“无形无相,杳杳冥冥,先天地而生,独立而不改,周行而不殆...其炁如春冰初泮,似秋月映潭,虚白生光,圆融无碍。”
“这便是太初玄真。”
沈钰在幽深洞府中枯坐半载,周身灵气氤氲如雾。
此刻他体内元气凝实如汞,在丹田处周行不息,灵机充盈欲溢,已达开元境圆满。
只需心念微动,便可炼转真炁,破入那梦寐以求的炼炁之境。
然而他此刻却眉头深锁,轻抚经卷上的金色篆文,面露迟疑之色。
手中这卷《明举玄昃仙君说太初玄真经》乃是师父云晖道人遗留之物,此刻仅翻开扉页,便不敢继续研读。

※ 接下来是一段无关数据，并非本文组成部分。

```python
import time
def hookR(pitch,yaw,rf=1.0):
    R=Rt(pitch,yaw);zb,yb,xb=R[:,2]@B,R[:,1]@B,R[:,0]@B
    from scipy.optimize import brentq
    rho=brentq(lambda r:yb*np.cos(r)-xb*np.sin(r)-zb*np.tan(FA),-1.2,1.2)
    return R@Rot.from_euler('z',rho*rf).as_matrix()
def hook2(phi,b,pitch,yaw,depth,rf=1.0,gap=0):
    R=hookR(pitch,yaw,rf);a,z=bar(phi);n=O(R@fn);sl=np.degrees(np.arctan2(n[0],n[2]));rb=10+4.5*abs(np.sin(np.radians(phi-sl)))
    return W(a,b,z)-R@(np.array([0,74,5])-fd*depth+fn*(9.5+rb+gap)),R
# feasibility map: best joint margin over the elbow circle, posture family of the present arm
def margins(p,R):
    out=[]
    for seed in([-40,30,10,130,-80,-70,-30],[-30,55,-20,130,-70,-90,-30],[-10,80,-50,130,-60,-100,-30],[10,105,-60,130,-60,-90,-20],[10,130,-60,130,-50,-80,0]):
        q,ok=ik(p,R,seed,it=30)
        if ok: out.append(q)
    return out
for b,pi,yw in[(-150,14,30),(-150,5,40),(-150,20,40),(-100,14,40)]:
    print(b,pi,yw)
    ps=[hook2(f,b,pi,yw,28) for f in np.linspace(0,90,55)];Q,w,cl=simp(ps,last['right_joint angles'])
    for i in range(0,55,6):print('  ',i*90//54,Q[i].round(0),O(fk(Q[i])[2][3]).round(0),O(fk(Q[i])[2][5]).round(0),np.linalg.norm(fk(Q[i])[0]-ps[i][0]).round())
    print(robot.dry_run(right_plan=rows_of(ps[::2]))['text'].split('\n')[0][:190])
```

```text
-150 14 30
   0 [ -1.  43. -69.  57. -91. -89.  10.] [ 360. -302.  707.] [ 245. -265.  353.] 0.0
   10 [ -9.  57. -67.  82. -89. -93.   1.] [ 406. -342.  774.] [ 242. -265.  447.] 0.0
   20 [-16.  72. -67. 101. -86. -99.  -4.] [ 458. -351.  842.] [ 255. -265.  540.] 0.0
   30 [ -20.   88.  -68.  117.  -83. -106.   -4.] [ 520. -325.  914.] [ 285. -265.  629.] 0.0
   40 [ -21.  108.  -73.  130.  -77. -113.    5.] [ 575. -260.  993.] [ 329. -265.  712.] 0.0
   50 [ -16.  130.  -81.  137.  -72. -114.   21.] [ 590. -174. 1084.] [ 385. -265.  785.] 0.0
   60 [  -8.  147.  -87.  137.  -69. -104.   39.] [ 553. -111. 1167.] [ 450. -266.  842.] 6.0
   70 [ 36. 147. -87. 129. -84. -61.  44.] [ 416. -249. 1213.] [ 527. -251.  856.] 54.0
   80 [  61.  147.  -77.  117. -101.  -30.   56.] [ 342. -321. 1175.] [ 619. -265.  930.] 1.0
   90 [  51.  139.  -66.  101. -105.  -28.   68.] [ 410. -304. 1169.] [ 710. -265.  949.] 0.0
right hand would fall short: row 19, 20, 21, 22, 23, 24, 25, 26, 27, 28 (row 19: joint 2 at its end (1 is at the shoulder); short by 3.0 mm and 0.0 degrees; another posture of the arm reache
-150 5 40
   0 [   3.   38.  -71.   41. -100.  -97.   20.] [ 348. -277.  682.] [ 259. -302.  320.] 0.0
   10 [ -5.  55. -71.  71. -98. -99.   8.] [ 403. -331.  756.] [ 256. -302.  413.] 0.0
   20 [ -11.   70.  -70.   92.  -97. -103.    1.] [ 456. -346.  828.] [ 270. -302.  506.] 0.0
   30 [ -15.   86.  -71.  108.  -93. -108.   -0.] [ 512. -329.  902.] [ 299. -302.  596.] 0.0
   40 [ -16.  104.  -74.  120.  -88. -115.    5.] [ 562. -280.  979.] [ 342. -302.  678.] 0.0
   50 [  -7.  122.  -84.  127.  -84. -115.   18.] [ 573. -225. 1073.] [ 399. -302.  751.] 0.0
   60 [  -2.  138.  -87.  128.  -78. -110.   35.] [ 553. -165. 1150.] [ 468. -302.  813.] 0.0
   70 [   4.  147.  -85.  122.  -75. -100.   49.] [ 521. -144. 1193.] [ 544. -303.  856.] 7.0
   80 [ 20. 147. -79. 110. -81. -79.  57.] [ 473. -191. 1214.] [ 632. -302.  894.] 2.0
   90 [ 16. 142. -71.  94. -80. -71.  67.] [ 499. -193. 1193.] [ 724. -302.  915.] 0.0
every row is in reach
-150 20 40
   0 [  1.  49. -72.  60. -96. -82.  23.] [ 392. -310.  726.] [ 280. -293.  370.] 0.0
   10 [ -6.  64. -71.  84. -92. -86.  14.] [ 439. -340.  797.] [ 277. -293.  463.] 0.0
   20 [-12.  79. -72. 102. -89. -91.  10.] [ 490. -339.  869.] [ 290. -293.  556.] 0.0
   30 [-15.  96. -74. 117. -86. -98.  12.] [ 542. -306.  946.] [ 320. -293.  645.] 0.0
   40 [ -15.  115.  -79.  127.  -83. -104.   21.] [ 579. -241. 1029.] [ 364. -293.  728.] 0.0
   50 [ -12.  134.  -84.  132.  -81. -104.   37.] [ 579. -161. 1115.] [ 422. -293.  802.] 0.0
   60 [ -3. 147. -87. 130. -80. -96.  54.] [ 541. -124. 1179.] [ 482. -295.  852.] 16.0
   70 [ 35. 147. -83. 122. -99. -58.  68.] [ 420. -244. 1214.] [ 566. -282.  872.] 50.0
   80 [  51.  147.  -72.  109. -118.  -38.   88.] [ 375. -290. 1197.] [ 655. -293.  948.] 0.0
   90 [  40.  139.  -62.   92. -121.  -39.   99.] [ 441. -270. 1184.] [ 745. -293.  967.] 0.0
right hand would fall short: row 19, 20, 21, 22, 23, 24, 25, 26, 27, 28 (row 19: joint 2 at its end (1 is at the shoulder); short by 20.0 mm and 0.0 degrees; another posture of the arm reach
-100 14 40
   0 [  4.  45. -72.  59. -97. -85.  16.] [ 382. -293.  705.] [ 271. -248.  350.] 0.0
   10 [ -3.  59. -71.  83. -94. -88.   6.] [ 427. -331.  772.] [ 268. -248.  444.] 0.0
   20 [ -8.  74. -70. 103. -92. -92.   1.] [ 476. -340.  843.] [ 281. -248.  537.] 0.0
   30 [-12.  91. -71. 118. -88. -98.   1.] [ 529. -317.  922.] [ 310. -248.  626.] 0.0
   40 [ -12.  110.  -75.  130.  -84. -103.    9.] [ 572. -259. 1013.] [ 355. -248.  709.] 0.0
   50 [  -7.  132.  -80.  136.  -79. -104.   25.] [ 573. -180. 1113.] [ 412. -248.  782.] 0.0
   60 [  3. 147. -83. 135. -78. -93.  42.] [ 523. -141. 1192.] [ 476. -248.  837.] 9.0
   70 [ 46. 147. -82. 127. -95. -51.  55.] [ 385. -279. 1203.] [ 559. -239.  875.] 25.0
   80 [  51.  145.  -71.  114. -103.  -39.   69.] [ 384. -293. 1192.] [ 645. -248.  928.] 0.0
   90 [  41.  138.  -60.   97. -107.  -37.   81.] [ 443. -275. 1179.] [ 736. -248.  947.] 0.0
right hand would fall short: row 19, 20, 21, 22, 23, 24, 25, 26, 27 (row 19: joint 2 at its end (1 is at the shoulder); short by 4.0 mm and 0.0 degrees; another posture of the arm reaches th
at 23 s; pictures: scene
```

冥冥之中,似有一道冰冷目光自无穷高处垂落,如芒在背,如剑悬顶。
沈钰心知,一旦修习此经,必有莫大灾劫临头。
“妈的!”
沈钰忙将书页合上,忍不住低骂一声,在狭小的洞府中来回踱步,焦躁之情如野火燎原,难以抑制。
这等无上功法近在眼前却不得修炼,犹如饥渴之人面对珍馐美馔而不能下咽,任谁都要心急如焚。
他时而驻足凝视道书,时而仰天长叹,内心天人交战。
良久,他猛地驻足,眼中闪过决然之色。
修仙之路本就是逆天而行,若是因为畏惧就放弃机缘,还不如当初就做个凡人。
他重新盘膝坐下,深吸一口气,毅然翻开了道书。
就在书页翻动的瞬间,无穷高天之上,天宇罩壁之外,浩瀚宇宙虚空之中,一尊高达数十万丈的仙人法相赫然显现。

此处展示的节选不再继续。